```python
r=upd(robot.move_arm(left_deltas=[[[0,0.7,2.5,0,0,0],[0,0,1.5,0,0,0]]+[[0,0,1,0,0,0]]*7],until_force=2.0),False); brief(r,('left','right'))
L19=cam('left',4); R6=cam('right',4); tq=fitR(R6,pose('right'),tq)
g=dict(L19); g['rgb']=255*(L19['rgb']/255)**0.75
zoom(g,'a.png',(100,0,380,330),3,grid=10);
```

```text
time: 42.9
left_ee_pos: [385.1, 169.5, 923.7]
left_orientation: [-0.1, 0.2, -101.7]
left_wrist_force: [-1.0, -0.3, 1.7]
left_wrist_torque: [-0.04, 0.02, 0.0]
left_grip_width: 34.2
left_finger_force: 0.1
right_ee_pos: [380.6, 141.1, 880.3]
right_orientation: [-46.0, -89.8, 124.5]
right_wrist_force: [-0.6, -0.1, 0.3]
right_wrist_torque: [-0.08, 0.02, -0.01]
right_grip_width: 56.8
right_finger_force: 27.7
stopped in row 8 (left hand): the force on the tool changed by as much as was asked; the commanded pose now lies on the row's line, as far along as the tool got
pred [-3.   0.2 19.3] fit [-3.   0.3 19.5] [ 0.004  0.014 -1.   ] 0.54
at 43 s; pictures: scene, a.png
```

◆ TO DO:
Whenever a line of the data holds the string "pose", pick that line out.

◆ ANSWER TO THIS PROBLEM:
L19=cam('left',4); R6=cam('right',4); tq=fitR(R6,pose('right'),tq)
stopped in row 8 (left hand): the force on the tool changed by as much as was asked; the commanded pose now lies on the row's line, as far along as the tool got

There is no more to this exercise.